Надо признать, Дракон себя странно вёл в последнее время.
Хронологической справедливости ради начать сто́ит с того самого момента, когда менестрель открыл глаза и обнаружил, что лежит на куче золота в сокровищнице. Как он туда попал или почему — он не помнил. Смутно помнилось, что он захворал, а Дракон пытался его лечить. Но почему вдруг сокровищница? Над этим Голденхарт долго голову ломал, пока не припомнил, что в алхимических трактатах, в которые он нос сунул ещё будучи принцем Тридевятого королевства (вроде бы прапрадед, король Ирстен, прозвищами не обделённый, всех и не перечислить, занимался алхимией, от него и осталась порядочная библиотека), золоту приписывались чудодейственные свойства. Вероятно, Дракон тоже об этом знал, поэтому и перенёс больного в сокровищницу. И, судя по ощущениям, сработало: чувствовал себя юноша вполне сносно.
А пото́м Эмбервинг зажал рот обеими ладонями и заплакал превращающимися в драгоценные камни слезами. Менестрель никогда на его глазах слёз не видел, а уж о том, чтобы слёзы в алмазы превращались, так вообще только в сказках читал, но точно не драконьи слёзы, а слёзы заколдованных или, наоборот, расколдованных принцесс. Да и с чего вдруг Дракону плакать?
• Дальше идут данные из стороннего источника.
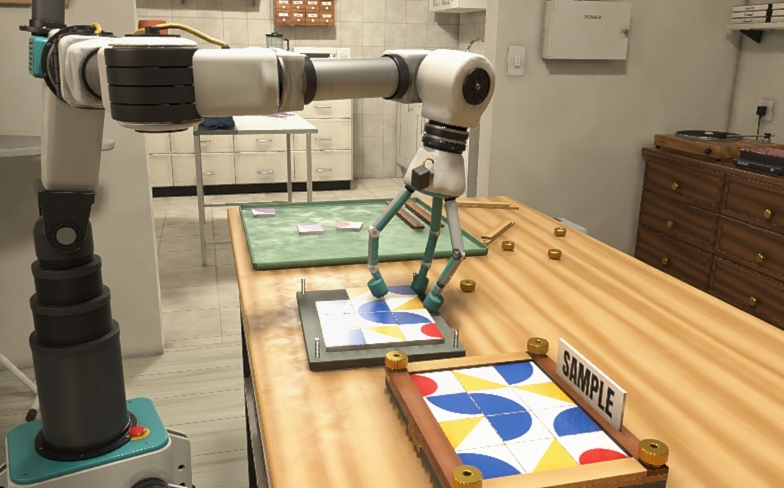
Так возрадовался, что выздоровел менестрель? О своих собственных словах насчёт того, что пришло время умирать, Голденхарт не помнил и теперь недоумевал, отчего Дракон так бурно реагирует на его выздоровление от какой-то несчастной простуды.
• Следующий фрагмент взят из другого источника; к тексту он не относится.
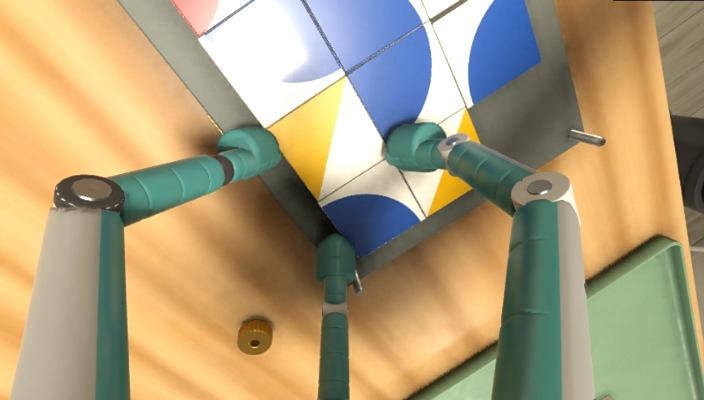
После, вытерев глаза кулаками, Дракон отнёс менестреля в чердачную комнату и заставил лечь в постель. Вот с этого момента и начались странности в Драконовом поведении.
Во-первых, выпускать юношу из башни он перестал и зорко следил, чтобы тот даже и полшага на улицу не сделал. Поначалу можно было счесть, что Эмбервинг просто хочет, чтобы юноша полностью поправился, прежде чем совершать вылазки по окрестностям. Но дни шли, а запрет Дракон не снимал, и убедить его, что выздоровел давно уже, у менестреля не получалось. Эмбервинг ничего не желал слушать. Это было странно, Голденхарт голову сломал, пытаясь догадаться о причинах, побуждающих Дракона вести себя так. Один раз ему всё же удалось переступить через порог, когда Дракон замешкался возле конюшни, но Эмбервинг тут же запихнул юношу обратно в башню и даже дверь подпёр. Менестрелю этой минуты хватило, чтобы заметить: было лето, а ведь он точно помнил, что заболел осенью. Неужто так долго болел? Верно, в беспамятстве пролежал, раз потерял счёт времени.